Beatrice Ongoro started her business in December 2021 after quitting her job as an insurance marketing rep in Westlands, Nairobi. “I was working for a start-up insurance agency. My salary was Sh. 20,000 per month.” She says that her salary could hardly sustain her. “I walked for long distances and asked for lifts from friends in order to save on the amount I got at the end of the month,” says the 32-year-old.
Although she was grateful for the opportunity, Beatrice decided to quit in August 2021. “After working for two and a half years, I felt that I was not being fairly remunerated. I could not continue like this,” she said. “I had saved some money and I wanted to start a business and be my own boss.”
When quitting, Beatrice was not too sure what she would fall back on. But since her family runs a business in home decor and fixtures, she knew that she would have a cushion to support her before she got back on her feet again. “I spent the first few days after quitting at the family business, wondering what business I could start.”
In September 2021, she decided to start a beauty parlour, barber shop and salon in South B, Nairobi. “My startup budget was Sh. 1 million, but I had saved Sh. 400,000 in a bank savings account,” she says. She approached her bank and pitched her case. “Although I had been saving consistently since I got my job, I was told that I could only qualify for Sh. 200,000. This was not sufficient at all,” she says.

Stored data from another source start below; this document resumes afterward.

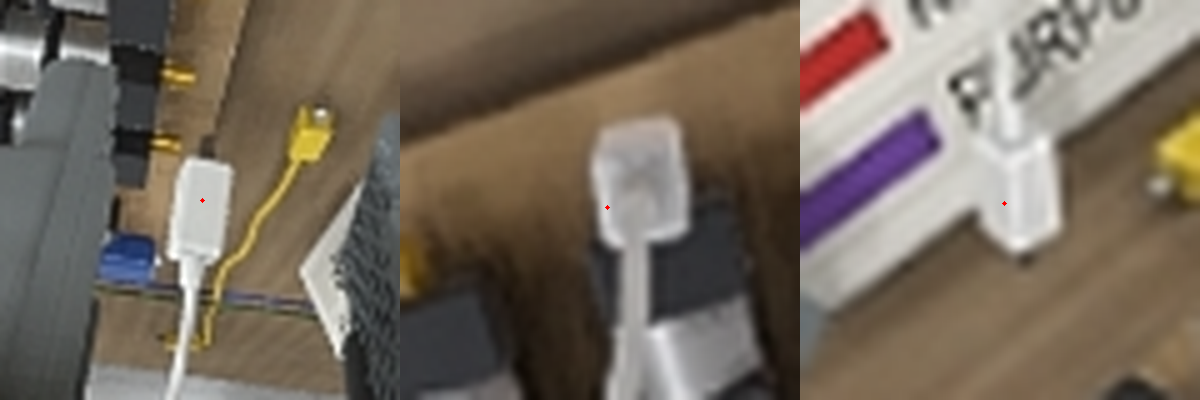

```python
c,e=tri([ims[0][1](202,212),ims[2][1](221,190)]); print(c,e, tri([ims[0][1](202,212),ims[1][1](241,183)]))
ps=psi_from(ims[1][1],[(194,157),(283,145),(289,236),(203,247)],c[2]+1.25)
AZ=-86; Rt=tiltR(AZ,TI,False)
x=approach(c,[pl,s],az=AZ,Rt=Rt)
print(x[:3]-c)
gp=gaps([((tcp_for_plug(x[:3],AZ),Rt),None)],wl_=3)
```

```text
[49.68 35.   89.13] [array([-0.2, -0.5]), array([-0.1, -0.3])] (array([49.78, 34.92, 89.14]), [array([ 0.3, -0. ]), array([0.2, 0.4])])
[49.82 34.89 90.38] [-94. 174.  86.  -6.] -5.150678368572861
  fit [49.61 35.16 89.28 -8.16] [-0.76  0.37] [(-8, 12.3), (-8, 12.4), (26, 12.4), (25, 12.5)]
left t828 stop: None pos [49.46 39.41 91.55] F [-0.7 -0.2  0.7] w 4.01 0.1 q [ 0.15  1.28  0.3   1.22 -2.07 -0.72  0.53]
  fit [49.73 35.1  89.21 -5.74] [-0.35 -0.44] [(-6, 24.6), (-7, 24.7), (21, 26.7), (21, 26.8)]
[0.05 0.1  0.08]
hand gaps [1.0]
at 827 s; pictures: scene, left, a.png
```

Not one to give up, Beatrice made a bold move that not too many people would have dared. “I stepped out of that bank dejected. As I walked home, I saw another bank and wondered if they could have funded me if I had been saving with them,” she says. Boldly, she decided to walk in and talk to the credit manager. “I openly explained my situation and asked how long they would take to fund me if I joined them.”
To her surprise, Beatrice was told she could get funded with Sh. 1 million as long as she switched accounts and provided security. “I walked out, went and withdrew all my savings, and switched to the new bank.” This new bank was the KCB Bank.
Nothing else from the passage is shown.